Let’s look at the modeling question with a simple, worst-case calculation using today’s data.

To simulate covariation, let’s assume that true voting differs from the polls in every state by the same amount, S. This assumption is the simplest – and most extreme – version of the covariation idea. Modeling this case puts an upper bound on the size of the effect.

However, we don’t know what S is. So let it vary. For instance, if the election were today, it might vary over a range of -1% to +1%. In November the range might be wider. In all cases I will distribute it randomly around zero. It can also have a bias, but that’s not today’s subject.

In the Meta-Analysis, varying S is easily done by setting biaspct (which is S) to a range of values, calculating the probability distribution for each value, and averaging the distributions. Here is what we get:

Adding covariation to the Meta-Analysis

Adding covariation to the Meta-Analysis

(Click the image to see details)

In all three cases, the distribution is spiky, as implied by the rank-ordering principle. As expected, the peaks are in exactly the same locations in all three distributions.

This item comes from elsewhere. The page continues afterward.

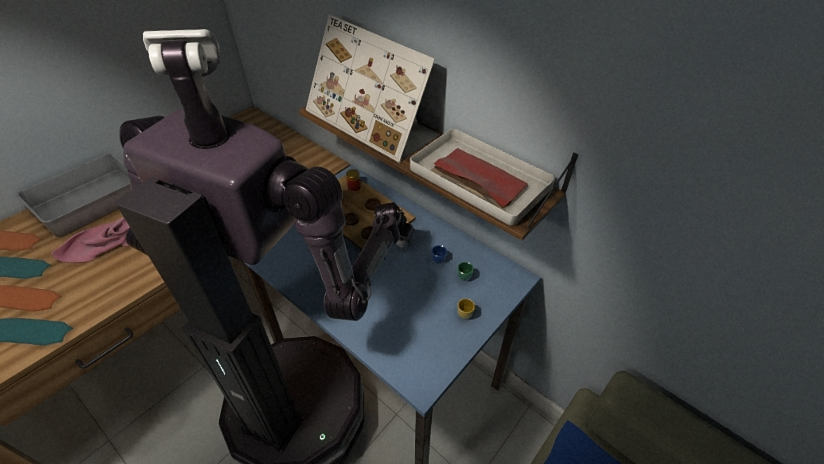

The statistics of the distribution are (all values given in Obama EV):

Meta-Analysis with no covariation:
Median: 298. Mode: 305.
68% confidence interval: [280, 312], 32 EV wide.
95% confidence interval: [267, 328], 61 EV wide.
Probability >=270 EV: 96%.

With +/-1% covariation:
Median: 298. Mode: 305.
68% confidence interval: [279, 314], 35 EV wide.
95% confidence interval: [264, 332], 68 EV wide.
Probability >=270 EV: 94%.

With +/-2% covariation:
Median: 298. Mode: 305.
68% confidence interval: [275, 319], 44 EV wide.
95% confidence interval: [259, 341], 82 EV wide.
Probability >=270 EV: 90%.

In all three cases, the median and mode are the same. With a covariation of +/-1%, the confidence intervals get 3-7 EV wider. With a covariation of +/-2%, the confidence intervals get 12-21 EV wider.

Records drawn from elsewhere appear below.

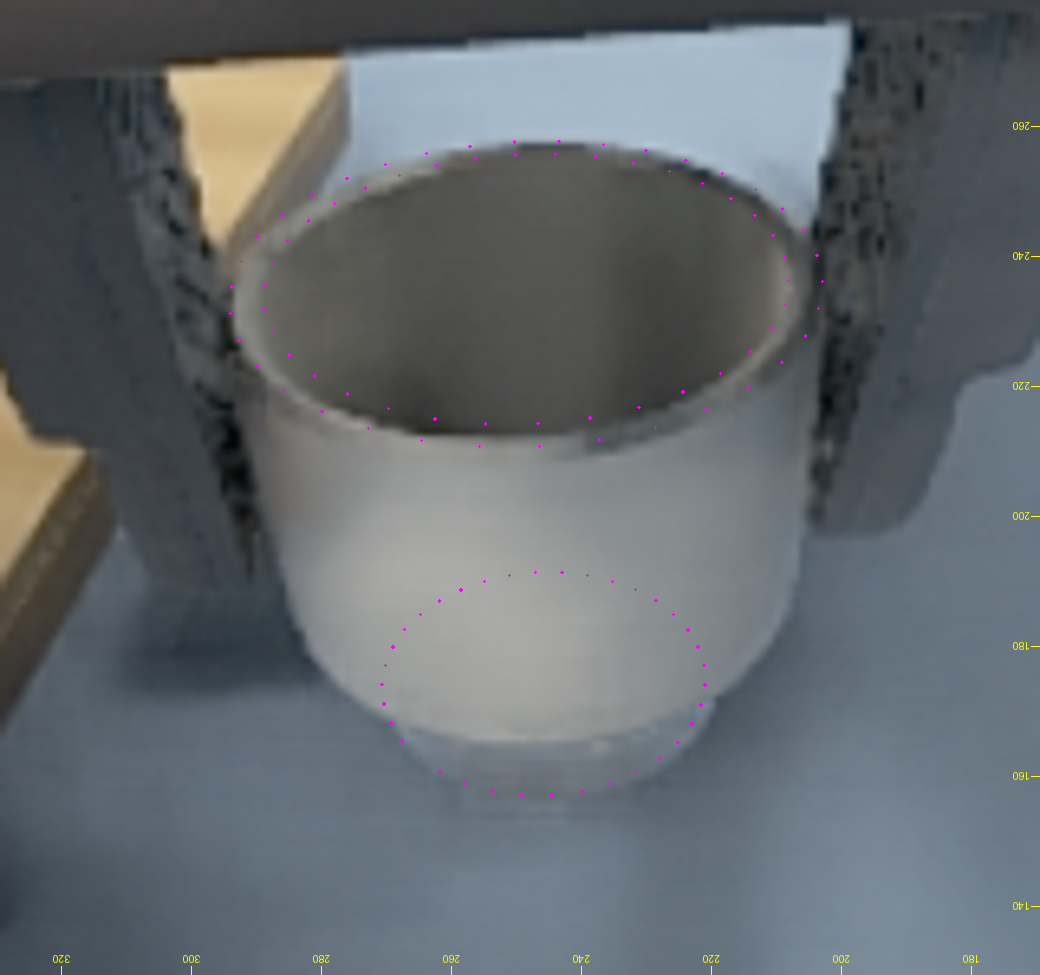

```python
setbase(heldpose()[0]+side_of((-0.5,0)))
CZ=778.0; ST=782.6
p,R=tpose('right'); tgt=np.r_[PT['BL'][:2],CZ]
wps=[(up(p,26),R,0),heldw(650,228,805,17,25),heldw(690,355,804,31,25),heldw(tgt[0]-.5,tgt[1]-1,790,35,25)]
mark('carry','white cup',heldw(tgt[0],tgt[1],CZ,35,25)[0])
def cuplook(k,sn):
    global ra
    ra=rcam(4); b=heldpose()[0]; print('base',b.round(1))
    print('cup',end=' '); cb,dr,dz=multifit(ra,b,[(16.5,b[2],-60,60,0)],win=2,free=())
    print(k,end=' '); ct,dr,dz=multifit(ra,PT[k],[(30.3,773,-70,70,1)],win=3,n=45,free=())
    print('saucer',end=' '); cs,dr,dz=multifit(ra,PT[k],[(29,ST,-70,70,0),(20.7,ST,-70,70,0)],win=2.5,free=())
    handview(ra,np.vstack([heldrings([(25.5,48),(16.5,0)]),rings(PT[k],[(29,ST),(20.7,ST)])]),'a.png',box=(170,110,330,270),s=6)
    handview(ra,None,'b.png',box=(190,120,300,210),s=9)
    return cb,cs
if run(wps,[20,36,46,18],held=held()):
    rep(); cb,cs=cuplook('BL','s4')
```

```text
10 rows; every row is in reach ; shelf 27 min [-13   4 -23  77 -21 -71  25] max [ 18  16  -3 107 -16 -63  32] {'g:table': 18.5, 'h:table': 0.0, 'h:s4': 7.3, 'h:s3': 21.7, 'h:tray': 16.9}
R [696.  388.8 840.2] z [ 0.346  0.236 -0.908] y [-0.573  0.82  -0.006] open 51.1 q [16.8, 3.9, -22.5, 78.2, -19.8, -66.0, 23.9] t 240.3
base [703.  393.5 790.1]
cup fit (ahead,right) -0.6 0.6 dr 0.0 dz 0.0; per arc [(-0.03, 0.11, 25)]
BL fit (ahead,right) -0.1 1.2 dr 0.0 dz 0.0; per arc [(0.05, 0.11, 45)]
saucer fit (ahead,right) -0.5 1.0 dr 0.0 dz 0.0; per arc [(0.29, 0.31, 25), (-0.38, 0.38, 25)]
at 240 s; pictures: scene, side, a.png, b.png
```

Covariation of +/-1% is an amount of variation one might expect on Election Eve – the snapshot approach. In this case covariation does not affect the basic estimate, but it does increase the uncertainty by a modest amount.

Covariation of +/-2% (or more) represents a case in which national voter sentiment goes someplace – that is, a prediction. The more the covariation, the wider the spread. The decreased certainty of the outcome is reflected in the tails of the distribution and the decreased probability of getting to 270 EV. If you understand the Popular Meta-Margin, you will not be surprised by this. Co-variation of +/-2% creates some scenarios in which opinion moves by almost the amount of the Meta-Margin and the trailing candidate has a chance. The Meta-Margin has the advantage of telling you explicitly what this quantity needs to be.

(By the way, I think “win probabilities” are intrinsically inaccurate for an event two months off, mainly because of the difficulties of figuring out the right assumptions. For this reason I don’t report it, and I think the differences above are of no consequence.)

The bottom line of these models is this: For a snapshot, covariation doesn’t matter. For a long-term prediction, changes in national sentiment need to be modeled in some way that should include partial or total covariation.

Finally: Since the biggest source of uncertainty in modeling long-term changes is knowing how large the national changes will be, an adequate assumption is total covariation. This is a simple but effective approach to long-term prediction.

Tags: Meta-analysis

2 Comments so far ↓

  • Chris G

    This is a very instructive explanation. Thanks for taking the trouble.

    One question/request: Can you present the results as probability of exceeding 270 EV under different covariance (and bias) presumptions?

  • Chris G

    Doh! I followed a link from Brad DeLong’s blog presuming this was re the 2012 election… and then I opened my eyes. Oops. Same principles apply though, yes?